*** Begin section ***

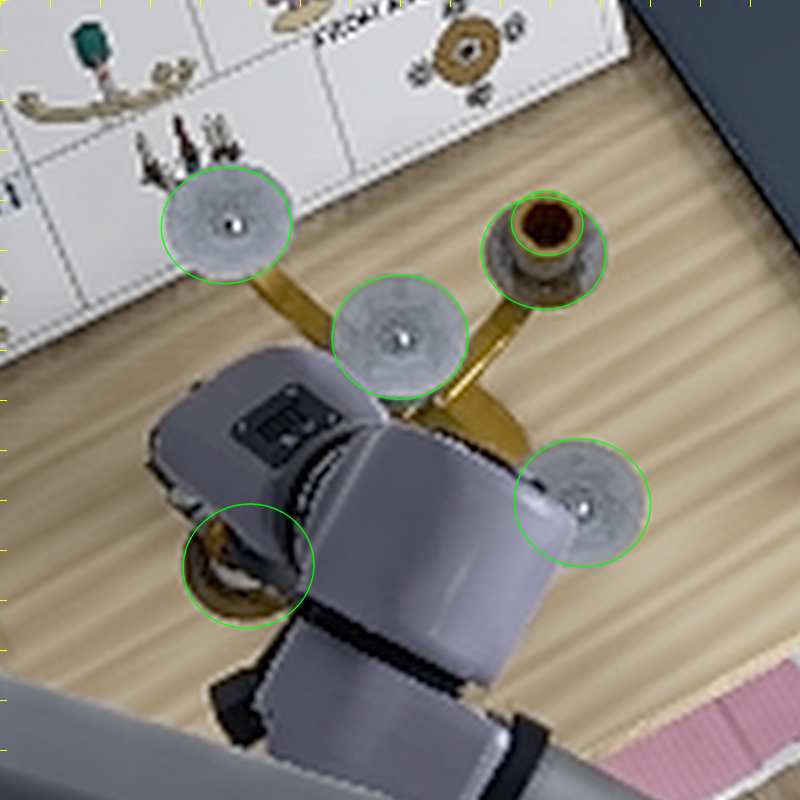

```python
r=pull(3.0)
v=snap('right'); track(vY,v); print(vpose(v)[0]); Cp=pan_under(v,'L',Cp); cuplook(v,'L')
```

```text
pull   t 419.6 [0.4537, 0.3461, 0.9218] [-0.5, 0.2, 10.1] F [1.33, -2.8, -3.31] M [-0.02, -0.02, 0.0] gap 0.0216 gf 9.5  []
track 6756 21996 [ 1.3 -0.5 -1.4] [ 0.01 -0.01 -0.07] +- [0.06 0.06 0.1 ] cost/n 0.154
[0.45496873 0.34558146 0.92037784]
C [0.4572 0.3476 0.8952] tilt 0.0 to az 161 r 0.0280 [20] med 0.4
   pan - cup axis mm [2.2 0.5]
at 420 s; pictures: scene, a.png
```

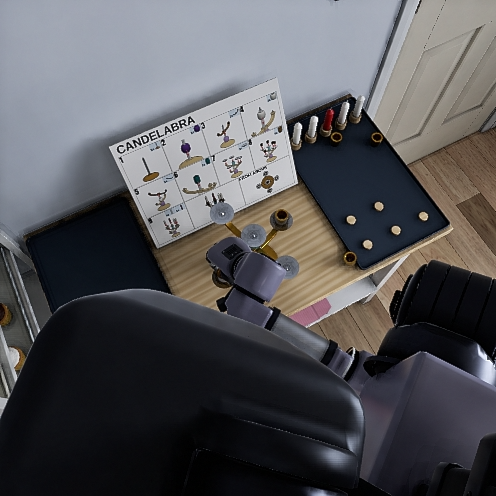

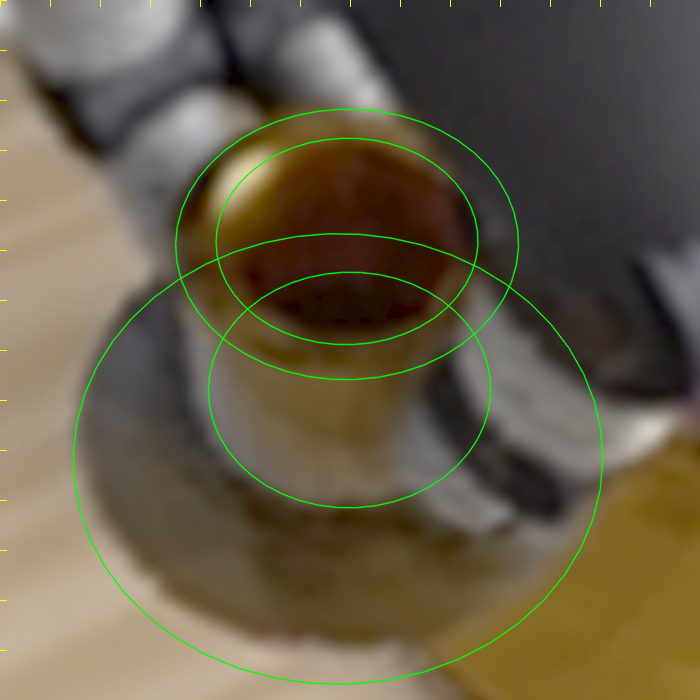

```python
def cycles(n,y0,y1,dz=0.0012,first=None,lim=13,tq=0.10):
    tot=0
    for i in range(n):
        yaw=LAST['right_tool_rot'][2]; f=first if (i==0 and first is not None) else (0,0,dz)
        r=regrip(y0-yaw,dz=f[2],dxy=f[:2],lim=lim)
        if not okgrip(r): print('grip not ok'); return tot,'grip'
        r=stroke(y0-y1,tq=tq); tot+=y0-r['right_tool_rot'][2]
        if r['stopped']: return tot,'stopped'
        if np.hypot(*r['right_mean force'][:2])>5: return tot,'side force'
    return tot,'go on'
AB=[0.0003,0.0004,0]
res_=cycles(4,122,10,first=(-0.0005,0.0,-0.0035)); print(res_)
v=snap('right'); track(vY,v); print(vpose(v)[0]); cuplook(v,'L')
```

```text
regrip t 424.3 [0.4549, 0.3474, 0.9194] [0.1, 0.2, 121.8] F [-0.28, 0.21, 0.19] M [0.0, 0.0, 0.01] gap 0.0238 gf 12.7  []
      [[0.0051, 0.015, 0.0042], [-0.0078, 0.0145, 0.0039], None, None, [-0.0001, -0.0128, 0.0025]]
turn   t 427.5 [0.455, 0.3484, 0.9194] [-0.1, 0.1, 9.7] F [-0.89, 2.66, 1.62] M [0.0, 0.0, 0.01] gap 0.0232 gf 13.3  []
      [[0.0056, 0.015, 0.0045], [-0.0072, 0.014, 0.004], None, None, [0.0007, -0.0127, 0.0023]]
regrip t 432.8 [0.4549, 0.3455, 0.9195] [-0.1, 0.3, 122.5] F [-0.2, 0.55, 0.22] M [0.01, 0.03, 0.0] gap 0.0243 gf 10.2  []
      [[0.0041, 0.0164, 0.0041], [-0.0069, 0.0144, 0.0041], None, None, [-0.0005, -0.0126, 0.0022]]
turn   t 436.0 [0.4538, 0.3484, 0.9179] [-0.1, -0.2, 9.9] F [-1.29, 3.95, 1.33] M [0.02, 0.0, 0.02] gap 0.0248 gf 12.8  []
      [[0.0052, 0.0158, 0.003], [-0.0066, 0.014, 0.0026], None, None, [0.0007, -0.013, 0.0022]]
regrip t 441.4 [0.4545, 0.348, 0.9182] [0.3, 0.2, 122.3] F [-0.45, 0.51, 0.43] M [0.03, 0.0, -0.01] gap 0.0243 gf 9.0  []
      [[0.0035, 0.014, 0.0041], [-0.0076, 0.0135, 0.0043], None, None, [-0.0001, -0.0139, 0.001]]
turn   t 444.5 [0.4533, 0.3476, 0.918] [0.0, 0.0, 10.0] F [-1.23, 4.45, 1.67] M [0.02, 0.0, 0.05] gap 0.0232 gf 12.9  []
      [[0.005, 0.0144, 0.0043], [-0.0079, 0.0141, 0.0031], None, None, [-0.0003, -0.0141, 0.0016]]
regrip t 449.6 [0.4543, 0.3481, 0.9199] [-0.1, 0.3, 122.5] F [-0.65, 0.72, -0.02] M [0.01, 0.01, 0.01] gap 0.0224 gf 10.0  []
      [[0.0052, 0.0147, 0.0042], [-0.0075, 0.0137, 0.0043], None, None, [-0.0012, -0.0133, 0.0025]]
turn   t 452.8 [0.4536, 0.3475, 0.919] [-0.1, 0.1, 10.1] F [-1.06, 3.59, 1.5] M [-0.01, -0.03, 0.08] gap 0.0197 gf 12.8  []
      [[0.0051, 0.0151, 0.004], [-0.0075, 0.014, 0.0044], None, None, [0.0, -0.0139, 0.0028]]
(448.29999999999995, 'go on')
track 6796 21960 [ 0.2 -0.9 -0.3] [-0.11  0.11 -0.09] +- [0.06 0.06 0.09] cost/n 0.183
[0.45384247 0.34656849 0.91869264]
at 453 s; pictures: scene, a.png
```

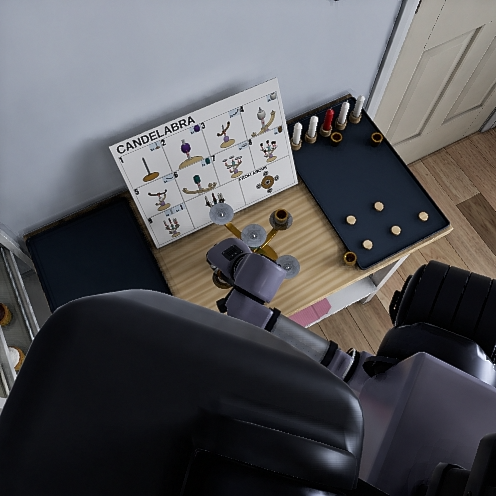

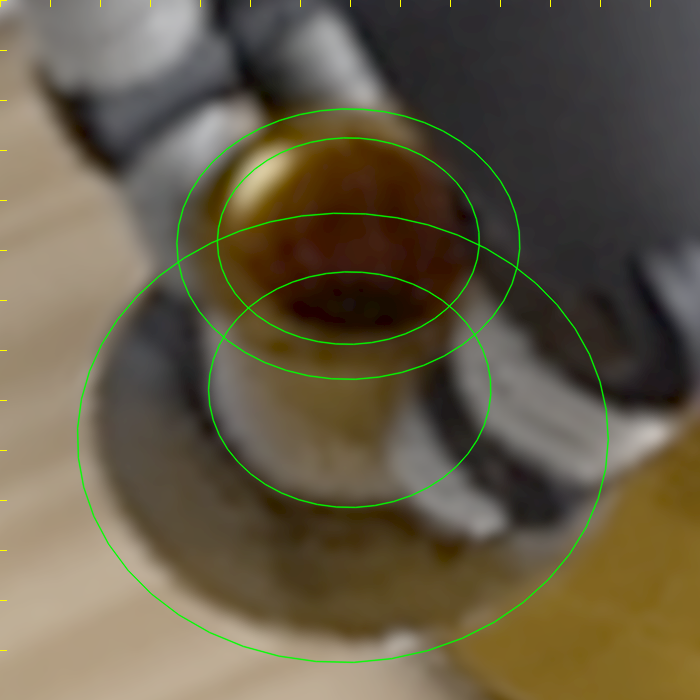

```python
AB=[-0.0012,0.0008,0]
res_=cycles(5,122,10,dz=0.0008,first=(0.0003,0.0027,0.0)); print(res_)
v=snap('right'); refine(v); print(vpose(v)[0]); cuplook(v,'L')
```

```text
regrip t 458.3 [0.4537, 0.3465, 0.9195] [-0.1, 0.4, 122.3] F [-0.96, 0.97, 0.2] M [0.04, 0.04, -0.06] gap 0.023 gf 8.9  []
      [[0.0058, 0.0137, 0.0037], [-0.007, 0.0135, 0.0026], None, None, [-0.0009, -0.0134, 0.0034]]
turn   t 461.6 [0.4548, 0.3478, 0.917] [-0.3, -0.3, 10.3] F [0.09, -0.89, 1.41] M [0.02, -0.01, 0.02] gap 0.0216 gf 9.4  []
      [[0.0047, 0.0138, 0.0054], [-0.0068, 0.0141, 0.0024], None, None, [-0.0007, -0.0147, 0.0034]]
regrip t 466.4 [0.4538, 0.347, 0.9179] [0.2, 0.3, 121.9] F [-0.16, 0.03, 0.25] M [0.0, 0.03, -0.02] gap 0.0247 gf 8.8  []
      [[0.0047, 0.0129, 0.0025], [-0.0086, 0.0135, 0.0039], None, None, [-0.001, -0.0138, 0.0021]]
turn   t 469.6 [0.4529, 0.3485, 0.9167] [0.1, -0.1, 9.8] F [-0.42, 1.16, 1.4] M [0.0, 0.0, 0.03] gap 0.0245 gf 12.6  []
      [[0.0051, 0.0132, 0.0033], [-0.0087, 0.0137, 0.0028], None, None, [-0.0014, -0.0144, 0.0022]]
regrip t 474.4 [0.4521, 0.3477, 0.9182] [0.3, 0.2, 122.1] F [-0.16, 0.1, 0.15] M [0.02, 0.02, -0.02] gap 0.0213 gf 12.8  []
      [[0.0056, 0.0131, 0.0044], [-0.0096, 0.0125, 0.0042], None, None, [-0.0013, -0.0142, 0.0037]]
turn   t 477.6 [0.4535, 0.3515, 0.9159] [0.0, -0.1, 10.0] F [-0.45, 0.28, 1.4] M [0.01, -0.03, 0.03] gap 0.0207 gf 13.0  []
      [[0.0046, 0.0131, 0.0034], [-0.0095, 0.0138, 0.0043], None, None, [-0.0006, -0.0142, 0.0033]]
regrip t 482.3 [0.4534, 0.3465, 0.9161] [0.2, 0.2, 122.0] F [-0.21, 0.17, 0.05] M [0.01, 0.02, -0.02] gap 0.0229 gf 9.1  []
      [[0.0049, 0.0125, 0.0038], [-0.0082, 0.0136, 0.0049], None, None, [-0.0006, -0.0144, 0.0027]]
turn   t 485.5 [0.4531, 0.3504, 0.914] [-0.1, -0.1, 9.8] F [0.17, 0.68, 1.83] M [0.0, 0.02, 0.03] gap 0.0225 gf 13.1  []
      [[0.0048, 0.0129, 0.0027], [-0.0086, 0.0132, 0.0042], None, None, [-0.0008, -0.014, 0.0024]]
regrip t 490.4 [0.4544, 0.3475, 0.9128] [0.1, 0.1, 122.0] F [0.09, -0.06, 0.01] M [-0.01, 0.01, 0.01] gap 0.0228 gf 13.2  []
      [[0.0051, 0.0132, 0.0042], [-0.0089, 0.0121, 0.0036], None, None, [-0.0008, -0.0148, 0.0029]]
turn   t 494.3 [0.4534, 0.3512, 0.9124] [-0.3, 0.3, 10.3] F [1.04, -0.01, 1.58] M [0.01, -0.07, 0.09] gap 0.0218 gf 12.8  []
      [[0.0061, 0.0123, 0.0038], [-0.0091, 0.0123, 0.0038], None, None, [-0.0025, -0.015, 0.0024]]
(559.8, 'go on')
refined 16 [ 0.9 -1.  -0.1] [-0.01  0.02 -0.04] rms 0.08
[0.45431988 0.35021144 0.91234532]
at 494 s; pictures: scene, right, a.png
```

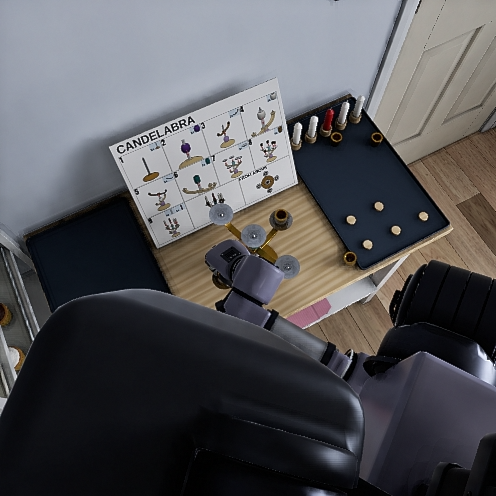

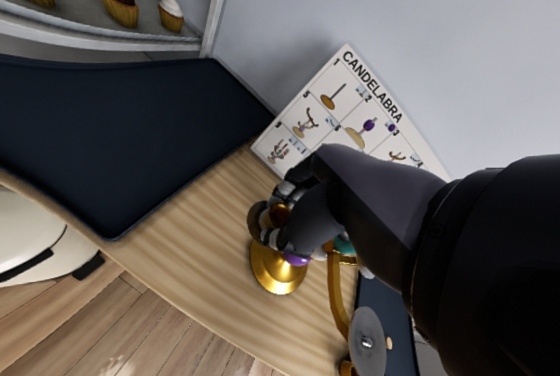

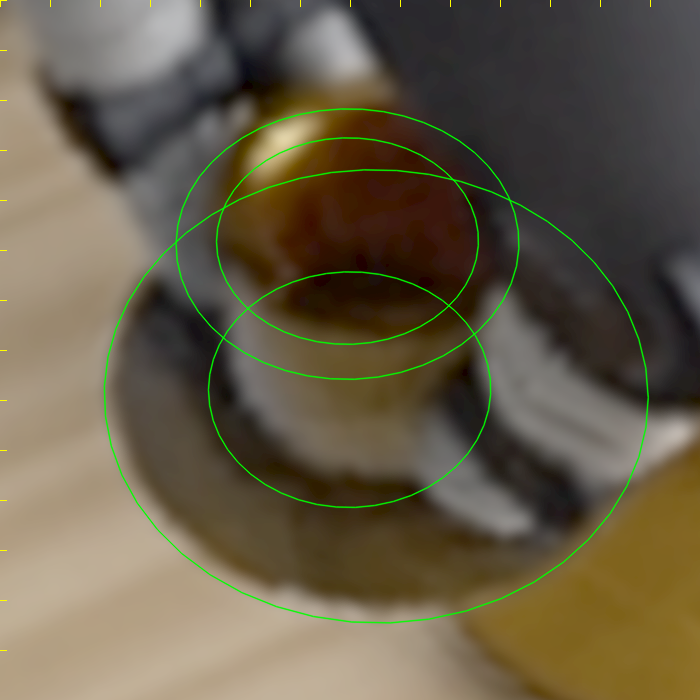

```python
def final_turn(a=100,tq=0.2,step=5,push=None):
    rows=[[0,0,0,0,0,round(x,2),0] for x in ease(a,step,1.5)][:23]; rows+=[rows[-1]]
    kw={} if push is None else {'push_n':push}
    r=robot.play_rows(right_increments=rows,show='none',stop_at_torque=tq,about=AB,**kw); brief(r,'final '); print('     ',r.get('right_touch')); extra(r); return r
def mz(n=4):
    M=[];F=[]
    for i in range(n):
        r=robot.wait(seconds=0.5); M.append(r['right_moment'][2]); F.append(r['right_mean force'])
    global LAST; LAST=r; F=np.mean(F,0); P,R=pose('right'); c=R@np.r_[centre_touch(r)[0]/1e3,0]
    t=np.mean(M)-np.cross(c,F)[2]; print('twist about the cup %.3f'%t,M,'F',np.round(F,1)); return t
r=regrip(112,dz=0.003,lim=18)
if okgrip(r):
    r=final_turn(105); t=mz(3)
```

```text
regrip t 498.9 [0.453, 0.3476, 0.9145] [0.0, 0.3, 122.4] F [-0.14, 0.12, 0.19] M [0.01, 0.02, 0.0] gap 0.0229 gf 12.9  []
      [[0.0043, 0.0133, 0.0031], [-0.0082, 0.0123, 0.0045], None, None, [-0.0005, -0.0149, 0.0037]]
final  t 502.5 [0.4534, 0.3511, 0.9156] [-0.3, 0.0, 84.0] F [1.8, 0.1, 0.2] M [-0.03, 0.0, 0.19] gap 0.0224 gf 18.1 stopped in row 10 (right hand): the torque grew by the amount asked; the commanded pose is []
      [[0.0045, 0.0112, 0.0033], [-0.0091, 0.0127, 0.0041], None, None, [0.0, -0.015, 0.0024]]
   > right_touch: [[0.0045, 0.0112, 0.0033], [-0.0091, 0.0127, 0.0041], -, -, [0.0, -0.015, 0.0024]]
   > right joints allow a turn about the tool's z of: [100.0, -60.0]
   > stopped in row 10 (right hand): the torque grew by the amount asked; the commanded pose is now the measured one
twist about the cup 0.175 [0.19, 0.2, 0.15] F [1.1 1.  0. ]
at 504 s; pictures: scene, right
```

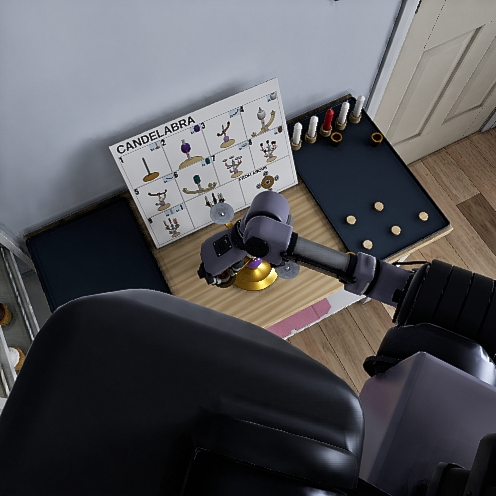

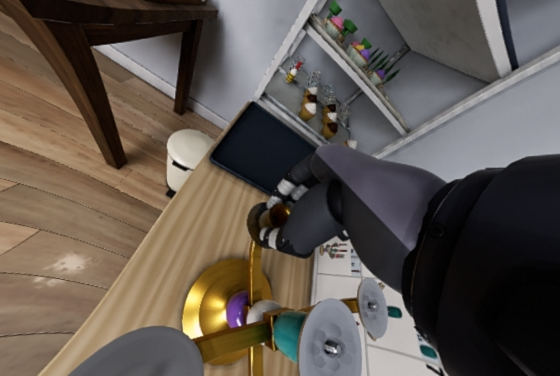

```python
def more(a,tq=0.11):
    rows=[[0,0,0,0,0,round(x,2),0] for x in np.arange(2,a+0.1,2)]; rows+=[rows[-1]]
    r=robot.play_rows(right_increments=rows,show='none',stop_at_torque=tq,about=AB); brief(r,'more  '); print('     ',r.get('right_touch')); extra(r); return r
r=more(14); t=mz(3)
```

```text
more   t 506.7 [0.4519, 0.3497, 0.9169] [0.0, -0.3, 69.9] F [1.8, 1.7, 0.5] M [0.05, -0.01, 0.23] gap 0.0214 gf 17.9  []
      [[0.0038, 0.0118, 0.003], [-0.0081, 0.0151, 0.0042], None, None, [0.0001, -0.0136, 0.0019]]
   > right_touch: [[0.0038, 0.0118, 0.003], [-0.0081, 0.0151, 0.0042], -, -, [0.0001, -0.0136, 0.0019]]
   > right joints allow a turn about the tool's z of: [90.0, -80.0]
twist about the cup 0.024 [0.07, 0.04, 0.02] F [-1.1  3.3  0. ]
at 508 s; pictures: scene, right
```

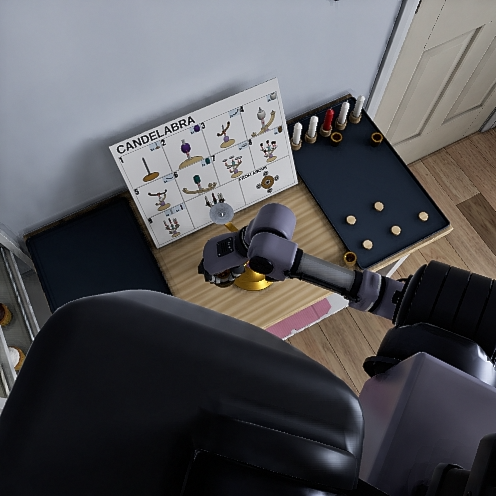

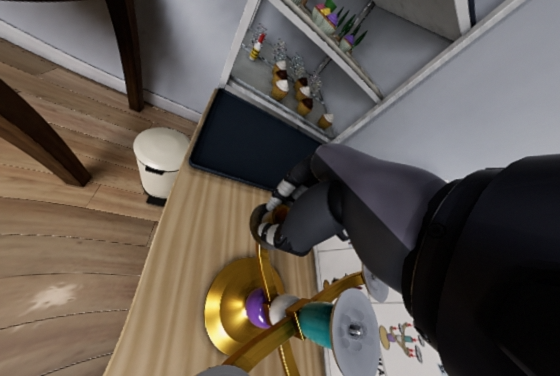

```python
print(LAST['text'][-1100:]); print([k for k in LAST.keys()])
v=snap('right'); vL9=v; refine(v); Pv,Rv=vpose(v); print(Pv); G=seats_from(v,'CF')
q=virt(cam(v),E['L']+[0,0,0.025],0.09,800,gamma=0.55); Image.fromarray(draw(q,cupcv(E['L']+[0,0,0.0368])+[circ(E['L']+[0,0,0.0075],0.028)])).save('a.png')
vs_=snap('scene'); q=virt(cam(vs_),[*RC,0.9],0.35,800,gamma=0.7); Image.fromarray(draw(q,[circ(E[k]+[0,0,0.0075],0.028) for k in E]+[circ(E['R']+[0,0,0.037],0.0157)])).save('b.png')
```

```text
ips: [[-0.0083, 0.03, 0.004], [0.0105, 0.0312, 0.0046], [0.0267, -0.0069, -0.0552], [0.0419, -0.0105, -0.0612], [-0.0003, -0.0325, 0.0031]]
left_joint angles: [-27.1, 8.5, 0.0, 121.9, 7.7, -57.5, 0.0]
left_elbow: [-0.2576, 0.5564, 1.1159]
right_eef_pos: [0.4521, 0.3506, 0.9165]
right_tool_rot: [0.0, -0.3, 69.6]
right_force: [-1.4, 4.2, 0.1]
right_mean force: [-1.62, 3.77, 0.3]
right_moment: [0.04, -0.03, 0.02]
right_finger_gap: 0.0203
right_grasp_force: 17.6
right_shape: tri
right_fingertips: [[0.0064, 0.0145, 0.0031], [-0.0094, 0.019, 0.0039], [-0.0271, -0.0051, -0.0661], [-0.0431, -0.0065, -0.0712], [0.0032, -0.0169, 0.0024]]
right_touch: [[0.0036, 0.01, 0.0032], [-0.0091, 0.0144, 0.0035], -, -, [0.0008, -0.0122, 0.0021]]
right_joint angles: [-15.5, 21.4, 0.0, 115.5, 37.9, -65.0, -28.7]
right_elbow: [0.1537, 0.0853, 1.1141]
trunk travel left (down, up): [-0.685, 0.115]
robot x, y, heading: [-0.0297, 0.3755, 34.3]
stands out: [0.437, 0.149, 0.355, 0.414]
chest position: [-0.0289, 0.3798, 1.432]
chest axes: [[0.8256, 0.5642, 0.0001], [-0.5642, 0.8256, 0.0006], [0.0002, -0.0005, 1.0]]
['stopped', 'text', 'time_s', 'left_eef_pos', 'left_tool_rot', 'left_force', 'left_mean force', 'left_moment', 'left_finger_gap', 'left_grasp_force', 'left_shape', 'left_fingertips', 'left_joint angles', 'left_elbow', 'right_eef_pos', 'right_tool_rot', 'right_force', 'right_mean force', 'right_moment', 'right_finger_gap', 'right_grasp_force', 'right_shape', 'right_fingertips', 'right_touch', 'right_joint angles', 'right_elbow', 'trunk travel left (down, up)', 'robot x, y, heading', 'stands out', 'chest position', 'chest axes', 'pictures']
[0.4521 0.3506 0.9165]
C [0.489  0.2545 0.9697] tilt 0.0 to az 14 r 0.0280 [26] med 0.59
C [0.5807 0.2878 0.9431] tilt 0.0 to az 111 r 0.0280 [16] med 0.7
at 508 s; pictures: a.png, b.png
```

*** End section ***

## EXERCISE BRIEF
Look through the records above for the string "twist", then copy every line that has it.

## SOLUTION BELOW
    t=np.mean(M)-np.cross(c,F)[2]; print('twist about the cup %.3f'%t,M,'F',np.round(F,1)); return t
twist about the cup 0.175 [0.19, 0.2, 0.15] F [1.1 1.  0. ]
twist about the cup 0.024 [0.07, 0.04, 0.02] F [-1.1  3.3  0. ]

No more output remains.